Placebo-Controlled Trial of Naftazone in Women with Primary Uncomplicated Symptomatic Varicose Veins

Abstract

Objective: To evaluate the effectiveness and best time course of prescription of 30 mg/day oral naftazone (N) in women with primary uncomplicated symptomatic varicose veins (PUSVV). Design: Double-blind, placebo (P)-controlled study. Setting: Multicentre study, coordinated by a University hospital in Paris, France. Patients: 270 women with PUSVV. Interventions: Treatment with naftazone (three dosage regimens) or placebo for 14 days.
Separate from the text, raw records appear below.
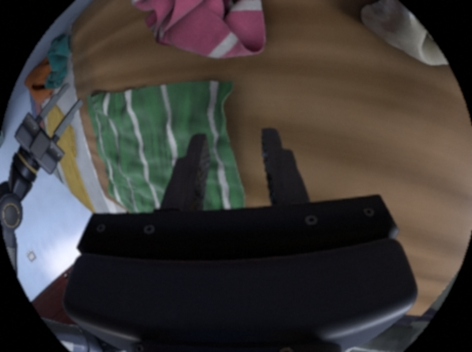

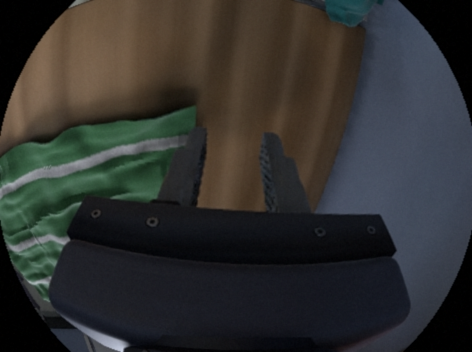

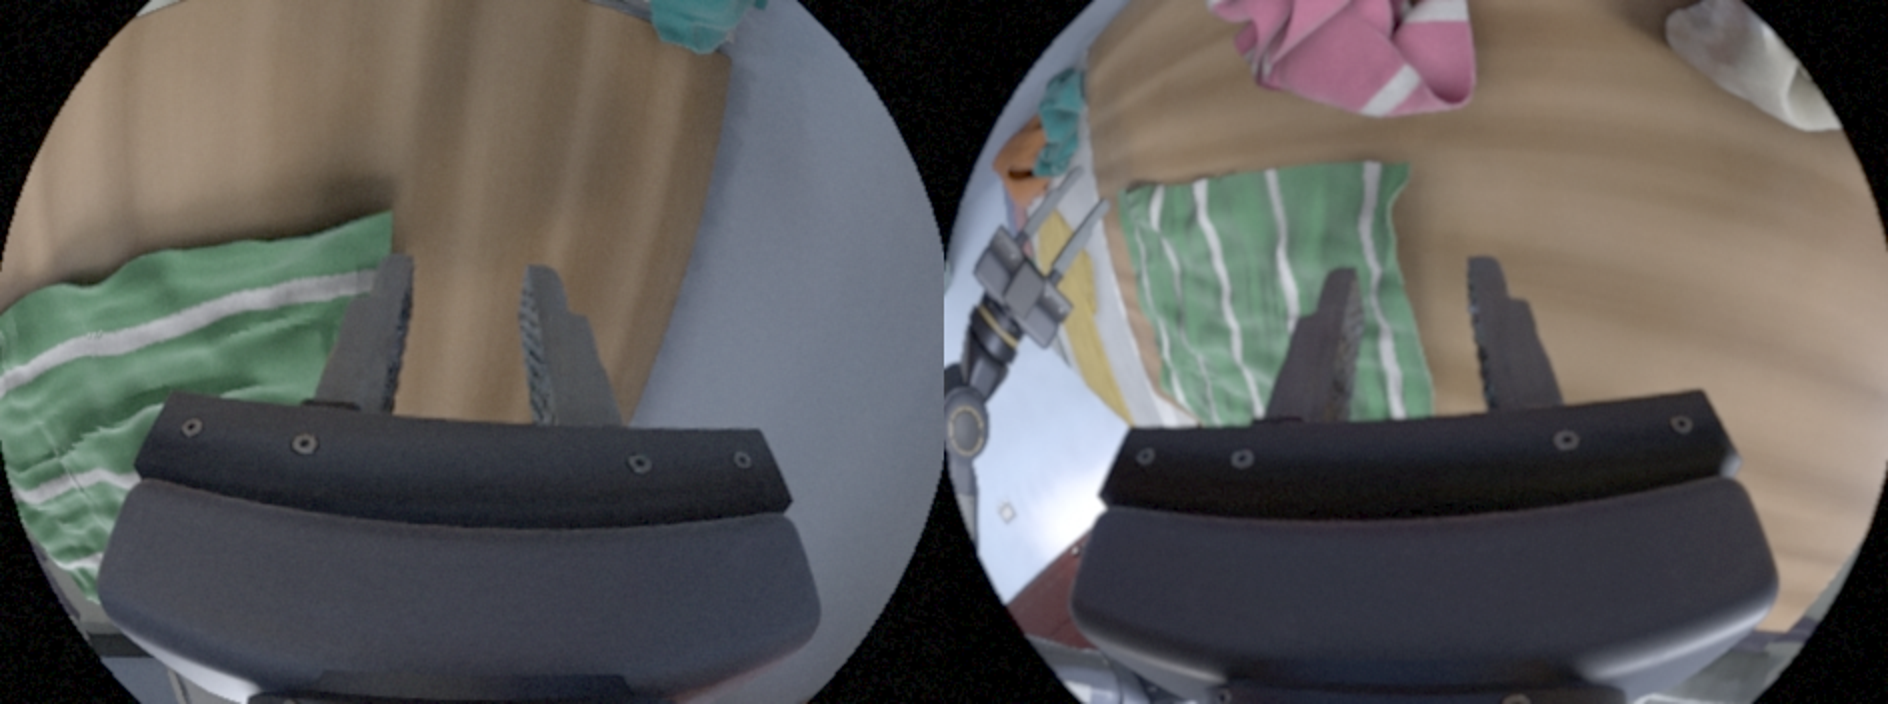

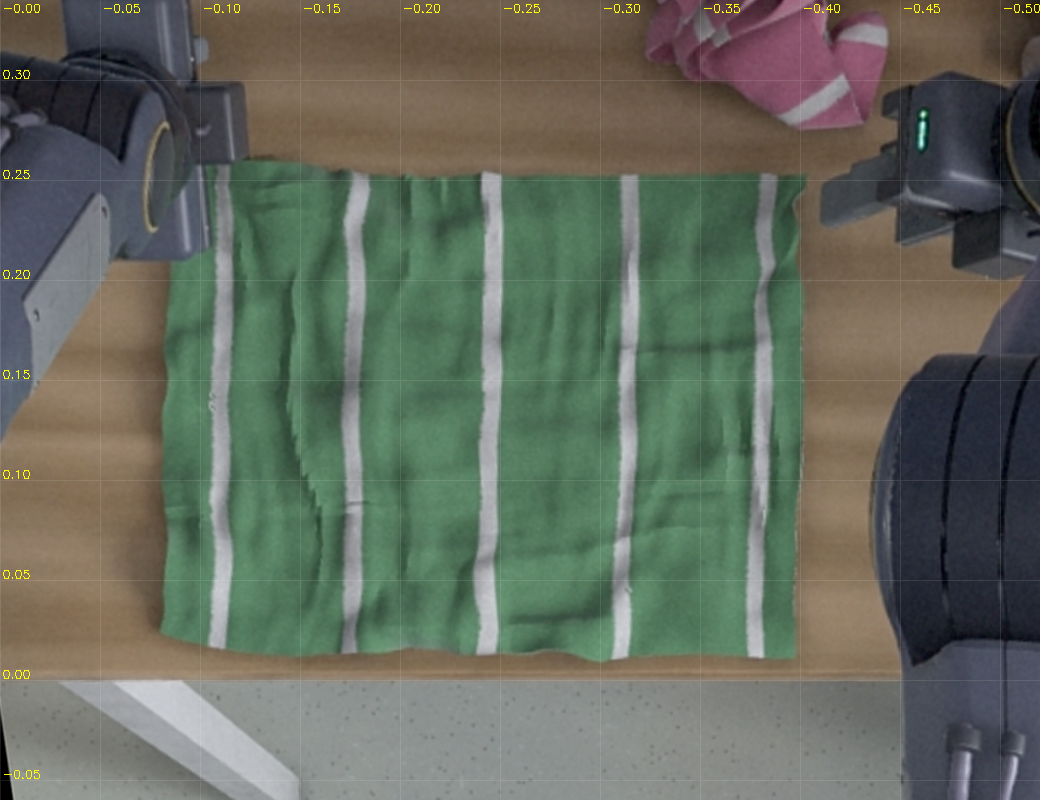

Main outcome measures: Comparison by ANOVA, at day 0 and after 14 days of treatment, of (1) clinical disability, using an analogue scale 100 mm long and (2) morning and evening leg volumes. Results: The reduction in disability at day 14 was 32 ± 23 mm in the N group versus 24 ± 20 in the P group, F = 6.35, p = 0.01. Best clinical efficacy was obtained in the subgroup given 30 mg N once a day at midday (35 ± 22 mm). Differences between morning leg volumes on days 0 and 14 were 19.3 ± 74 ml in the N group versus 5.5 ± 50 in the P group, p = 0.059. Conclusion: Naftazone was more effective than placebo for the clinical improvement of women with PUSVV.